Considering the Thomas Harris novels, I wonder how Lecter went from background in Red Dragon to protagonist in Hannibal.
It seems an almost Penrodesque case of the antagonist becoming the protagonist.
I remember upon reading of Lecter’s escape in Silence of the Lambs being pleased that Will Graham must be the protagonist of the next novel. In discussion in this forum, I realized that Will does catch serial killers, he figures out who did it. Capturing them is the work of folks like Clarise.
So how did Lecter go from the monster in RD who we thought would murder a child upon smelling Will’s aftershave (and indeed tells the tooth fairy his address) to the heroic figure carrying the wounded Clarise through the man eatting wild boar in Hannibal?
I close with the strange digression that the zoo here has a reproduction of the bronze boar in the last novel; children put pennies in a slot at the base for charity.
The character in Red Dragon/ Manhunter wasn’t fully developed. Lector comes of age in SotL, and it seems pretty clear that Harris wants nothing more to do with Lector after Hannibal. Although, I must admit that there was some interesting character background for Lector in Hannibal.
How would you react if you saw the teeth of your little sister in a pile of someones shit?
My guess is that Thomas Harris was sick and tired of Lecter, and had nothing interesting to do with him after “Silence of the Lambs,” but he’d gotten a lot of money to write a sequel and didn’t want to give it back.
So, he did what New Line studios did with Freddy Krueger: he ignored the previously established fact that his most prominent character was evil and turned that character into a campy joke, a wisecracking monster who kills one-dimensional, unsympathetic victims while making bad puns.
I think the problem was that Harris had to fully develop this character whom we had only seen behind bars for a few pages at a time in the other books.

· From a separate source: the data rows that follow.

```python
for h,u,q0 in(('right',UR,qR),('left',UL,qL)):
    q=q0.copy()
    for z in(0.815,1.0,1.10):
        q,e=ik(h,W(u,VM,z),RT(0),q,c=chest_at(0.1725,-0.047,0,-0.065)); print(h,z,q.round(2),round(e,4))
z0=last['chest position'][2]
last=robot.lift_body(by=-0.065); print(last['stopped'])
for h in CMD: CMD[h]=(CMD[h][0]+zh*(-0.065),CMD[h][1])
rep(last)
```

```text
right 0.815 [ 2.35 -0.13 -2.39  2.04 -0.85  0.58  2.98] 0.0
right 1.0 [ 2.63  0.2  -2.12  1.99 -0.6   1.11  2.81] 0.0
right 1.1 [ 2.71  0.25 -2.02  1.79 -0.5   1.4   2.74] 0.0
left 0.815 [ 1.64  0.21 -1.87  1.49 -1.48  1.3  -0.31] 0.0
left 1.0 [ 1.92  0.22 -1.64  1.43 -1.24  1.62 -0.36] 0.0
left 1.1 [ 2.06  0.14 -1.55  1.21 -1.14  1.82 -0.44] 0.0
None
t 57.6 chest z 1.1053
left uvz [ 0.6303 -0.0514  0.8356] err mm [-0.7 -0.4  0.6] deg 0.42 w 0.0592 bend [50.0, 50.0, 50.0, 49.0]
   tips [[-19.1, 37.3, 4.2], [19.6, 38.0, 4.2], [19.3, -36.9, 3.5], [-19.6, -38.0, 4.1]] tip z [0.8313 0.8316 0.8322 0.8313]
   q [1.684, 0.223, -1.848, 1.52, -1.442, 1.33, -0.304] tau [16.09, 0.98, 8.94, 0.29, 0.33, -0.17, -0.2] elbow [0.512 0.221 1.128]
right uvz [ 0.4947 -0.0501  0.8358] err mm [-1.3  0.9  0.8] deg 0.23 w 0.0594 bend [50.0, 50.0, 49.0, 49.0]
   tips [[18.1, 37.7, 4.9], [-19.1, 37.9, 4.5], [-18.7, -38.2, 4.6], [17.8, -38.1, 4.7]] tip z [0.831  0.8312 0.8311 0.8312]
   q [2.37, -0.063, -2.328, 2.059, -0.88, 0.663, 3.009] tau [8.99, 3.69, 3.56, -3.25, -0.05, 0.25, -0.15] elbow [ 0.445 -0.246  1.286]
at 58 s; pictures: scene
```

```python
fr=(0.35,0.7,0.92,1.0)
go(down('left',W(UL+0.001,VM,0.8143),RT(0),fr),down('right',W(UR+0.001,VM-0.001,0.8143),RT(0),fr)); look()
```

Plus, Harris had to try and make Lecter live up to the expectations he set for him earlier. And I don’t think he really succeeds. Lecter works best when we’re afraid of what he can do. In “Hannibal” he doesn’t really DO anything that lives up to our imaginations. He writes cryptic letters to Clarice? He works at a museum? Boring! We liked it when we couldn’t explain Lecter. And then Barney had to go ruin it in “Hannibal” saying, “He eats the rude”*. Oh. Well.
*[sub]It was Barney who said that in the book, right? Because I know he says it in the movie…[/sub]
His victims before Hannibal included his captors in SotL, a tourist whose identity and money he stole after escaping, a nurse in the state psychiatric hospital (he didn’t kill her but he disfigured and maimed her), and the cellist for the Baltimore Philharmonic, so his killing wasn’t confined exclusively to the rude. I can’t remember- does the book explain how he got away with the attempted murder of Mason Verger?
By the end of Hannibal, Lecter is potrayed as not so much human as the next evolutionary step; he’s more on par with the vampires of Anne Rice. Jt’s almost hard to imagine him getting his hands bloody. I think the distancing of him was Harris’s attempt to remove the horror.
I think in SoTL, Lecter mentions how their sessions were going nowhere and how the guy was generally annoying. In the movie “Red Dragon”, it’s implied he’s killed because he’s a bad flautist.